Page history last edited by Lauren Magnuson 6 years, 9 months ago
 

Bring the curriculum to life with REAL news stories from NBC Learn.

 

NBC Learn offers “thousands of high-quality archival, original, and currents events videos …for use in classroom instruction, student projects, and homework.”

 

There are over 12,000 resources, including: current events and historic videos, news broadcasts, interviews, primary source documents, images, charts, graphics, and cartoons. 

 

 

 

v  Talking about poetry? Watch a 3:20 minute interview with poet Douglas Florian from the Writers Speak to Kids section in the Original NBC Learn Collections.

v  Introduce your weather unit with a 2:30 minute news story about the destructive force of a tornado in Oklahoma.

v  Why does geology matter? Show a 4 minute video about a giant sinkhole swallowing a Texas neighborhood.

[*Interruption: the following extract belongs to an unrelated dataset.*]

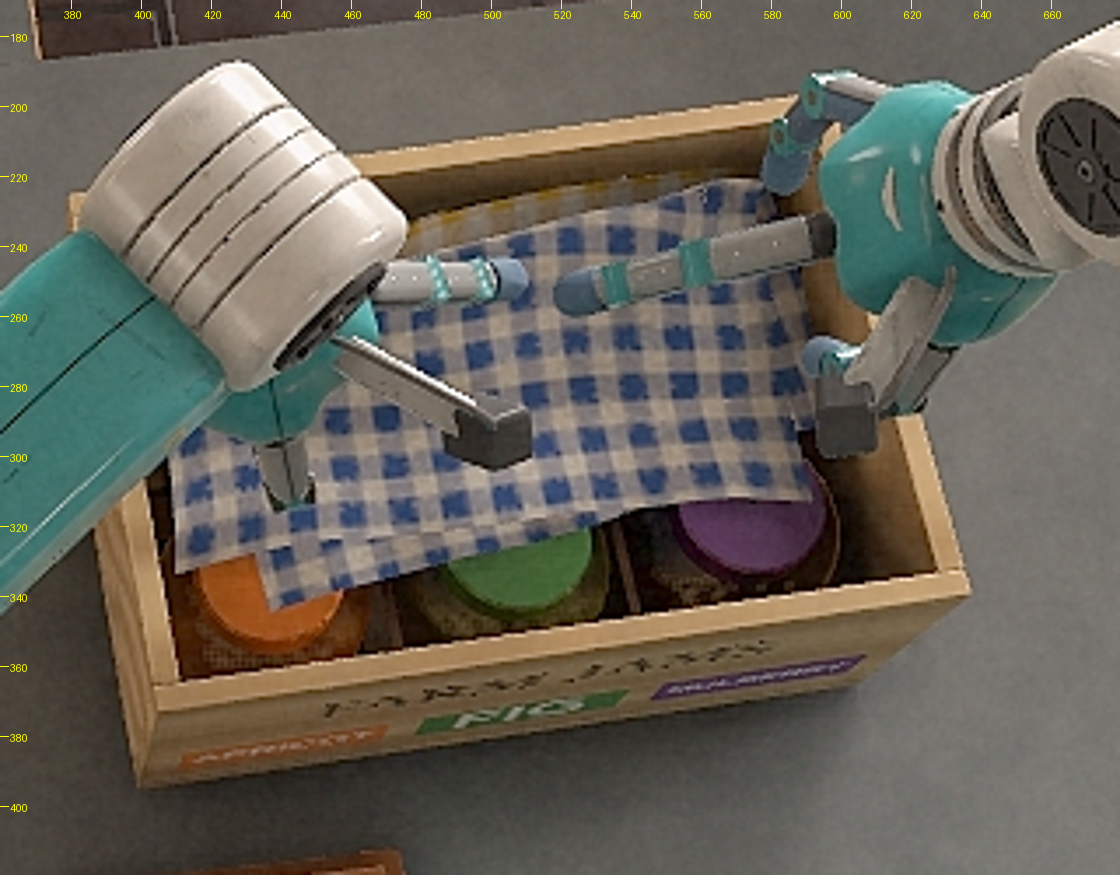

v  Show the power of kindness and community with a 3 minute story about high school students who Tweet compliments to schoolmates.

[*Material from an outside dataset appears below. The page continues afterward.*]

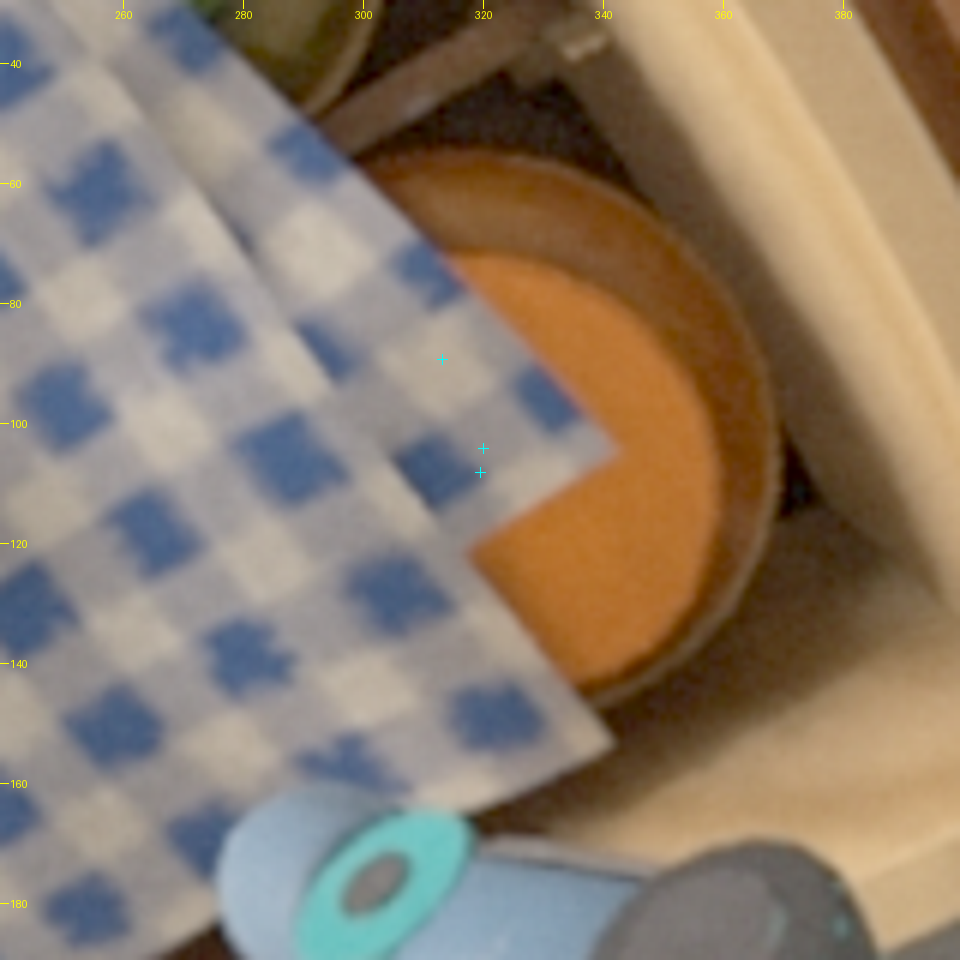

v  Engage hard-to-reach students with the “Science of…” series, an original NBC Learn series showing how sports rely on scientific principles. In the Original NBC Learn Collections.

v  Search for Word Roots, and find brief videos about some common Latin roots.        

v  Use it for background knowledge for historical fiction texts. The database goes all the way back to the 1930s. You can see video of FDR’s fireside chat on democracy!

v  Check back daily. It’s updated every day, so you can easily insert current events into any class. (Preview first! Remember, the database is for K-12.)

 

            Videos are closed captioned, and you can also print out a transcript for most stories, so students can follow along or go back over for a closer read as a group. The source citations are on the back of each cur card.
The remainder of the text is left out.